One of the reasons it took Cabral so long to become a citizen, he said, is because police caught him with a bag of marijuana back in 2004 before the drug became legal in Massachusetts and it slowed down his naturalization process.
“I was a knucklehead..you know when you’re young you do a lot of stupid stuff,” Cabral said. Now he credits God for being clean and sober.
With his citizenship Cabral said he feels like he has both feet down in the United States and he’s a part of it.
Cabral was one of many newly naturalized citizens to vote this week.
The Washington Post reported that naturalized citizens numbered 23.2 million, or 1 in 10, Americans eligible to vote this fall and newly naturalized citizens in 10 battleground states exceed the margin of victory from Trump’s 2016 election in those states.

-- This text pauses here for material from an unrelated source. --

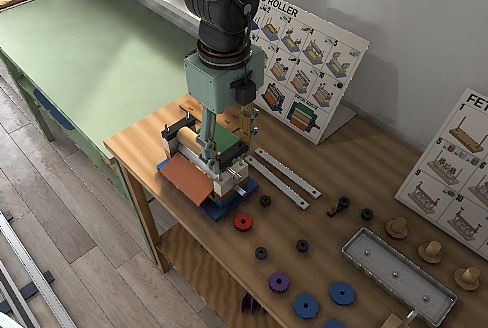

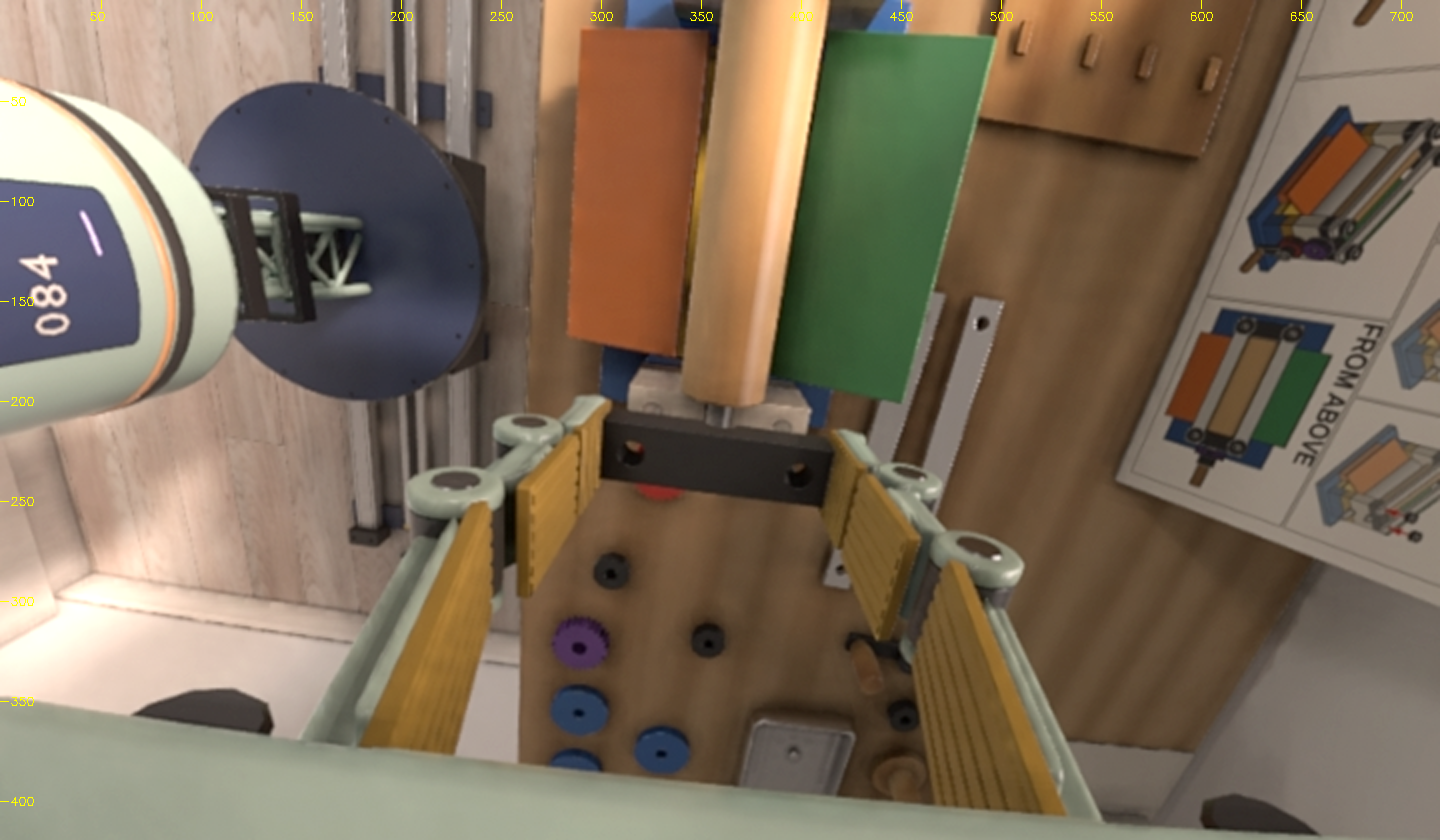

Helena DaSilva Hughes, executive director of the Immigrants Assistance Center in the city, said newly naturalized citizens vote at a higher rate than citizens born in the country.
Hughes said in many cases the newly naturalized citizens were not able to vote in their home countries and being able to vote, “is very powerful for them…they take it very seriously.”
The Immigrants Assistance Center works to help newly naturalized citizens with the voting process and Hughes said there was a lot of misinformation and confusion this year because some newly naturalized citizens were told they were not eligible to vote in this election, which was not true.
The Washington Post reported some U.S. Citizenship and Immigration Services (USCIS) officials in Massachusetts mistakenly told new citizens at recent naturalization ceremonies that they were ineligible to vote because the Oct. 24 registration deadline has passed.
In reality, state law allows new citizens to register until 4 p.m. the day before an election if they become citizens after the deadline to register.
Hughes said she personally had naturalized citizens tell her they couldn’t vote in this election and she had to tell them they actually had until Nov. 2 to register.
The pandemic has also created a backlog at USCIS and Hughes said some people were afraid they were not going to become citizens in time to vote.
While Cabral said he wasn’t confused over whether or not he could vote, he was initially nervous he wouldn’t become a citizen in time.
In addition to making sure newly naturalized citizens are registered, Hughes said the Immigrants Assistance Center has been helping them understand the ballot questions and understand how voting works.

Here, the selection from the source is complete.